Ok I am really not a Tesla short and I don't think I made any factual errors at all.
#1 - if there is so much demand, why are there 400 cars in Fremont that aren't already assigned to people with reservations? Why are there ANY cars that are sitting around hoping someone will come to Fremont on a hot Sunday to drive them off?
There are numerous legitimate reason these cars are sitting around.
Let's say that your logistical transport capability is to move out 4,000 cars per week across all the numerous transport companies you utilize, but your factory is producing 1,000 cars a week.
You know that your transport capability will be improving but meanwhile you are sitting on a backlog of cars.
Do you just let the cars pile up, or do you start releasing some of them locally where no transport is required and then build a new one for the person waiting 5,000 miles away for it? Seems to me that's exactly what they are doing.
Any manufacturer has about a 10% rework rate IIRC on new car builds. Tesla has those too. A car that has a bad battery etc, is not put in a wood chipper. Tesla needs to fix the car and then sell it. It might be faster to turn around those cars at the assembly plant, where re-work is being completed on a daily basis rather than re-working the car, then matching it to a customer, then shipping it.
#2 - I don't think you have any basis for saying that.
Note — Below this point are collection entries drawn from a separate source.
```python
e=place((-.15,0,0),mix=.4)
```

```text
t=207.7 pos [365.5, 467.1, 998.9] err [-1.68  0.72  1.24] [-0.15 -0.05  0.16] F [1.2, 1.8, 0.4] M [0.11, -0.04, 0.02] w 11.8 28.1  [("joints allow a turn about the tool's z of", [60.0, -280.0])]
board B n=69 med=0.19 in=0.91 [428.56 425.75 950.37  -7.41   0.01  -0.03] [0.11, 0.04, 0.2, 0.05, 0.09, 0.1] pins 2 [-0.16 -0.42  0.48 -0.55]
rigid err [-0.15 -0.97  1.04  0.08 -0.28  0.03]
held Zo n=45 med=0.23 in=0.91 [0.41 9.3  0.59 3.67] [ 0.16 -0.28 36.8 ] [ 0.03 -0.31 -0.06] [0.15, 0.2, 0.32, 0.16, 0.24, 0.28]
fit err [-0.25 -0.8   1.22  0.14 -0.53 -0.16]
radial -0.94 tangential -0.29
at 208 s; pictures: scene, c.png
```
Fact is they are literally begging people even on the 1-800 number to see if they will switch to a white interior. White interiors are getting assigned a lot faster by all accounts. And from what people have posted on this thread, white interiors have been overrepresented on the Fremont lot for this "delivery experience event".
You have a different definition of "begging" than I do. As to prioritizing white interiors... well, assuming Tesla pays the same amount for the material, that is another $1500 in pure profit by trying to deliver white interior cars on the AWD builds. $1500 per car might not seem like much, but if they are on the bubble for a profitable quarter by something like $10M-$20M suddenly every $1K of profit becomes a huge deal.
#3 - I don't think it's ever a good sign when your president of global sales and service (jon McNeill), TWO chief accounting officers (Eric Branderiz and Dave Morton), treasurer and VP of finance (Susan Repo), VP of autopilot (Jim Keller), Director of field performance engineering (Matthew Schwall), VP of energy sales and operations (Cal Lankton). VP of worldwide service (Karim Bousta), director of manufacturing (Yannick Roux), director of engineering (Paul Lomagino), engineering lead (Doug Field), deputy general counsel (Jeff Fisher), head of HR (Gaby Toledano), and VP of communications (Sarah O'Brien) have ALL left in 9 months. I can't tell you who matters how much but all these people jumping ship just as Tesla is supposedly about to accelerate sales is worrisome to me.
Well, if you have this many concerns about which execs are leaving Tesla don't buy the product. There are many more in line behind you.
Let me put it this way. Tesla is the Apple of cars. The people buying Tesla cars, more than likely, make up the top 5% of automotive customers in terms of credit worthiness, influence, income level, education, etc. These are highly highly desirable customers. Tesla has this market captured. Even if Tesla goes bankrupt tomorrow they have sold hundreds of thousands of cars... someone is going to desperately want the Tesla carcass if that is the case.
I'm not a Tesla short or a troll. I love the cars, my jaw literally hit the ground the first time I drove the model 3 (had never driven a Tesla before). I still have $3500 in Tesla's pocket and will be happy to give them the other $57K whenever my AWD-nonP MSM 19" EAP shows up. I have solar in my house and believe 10000% in electrification and the overall Tesla/SolarCity mission. I have relatives that work in the Gigafactory. But not being concerned about how the last few weeks/months have gone is basically being willfully blind.
This one is best addressed by a quote from my dearly departed Grandfather.... "you pay your money and you take your chances".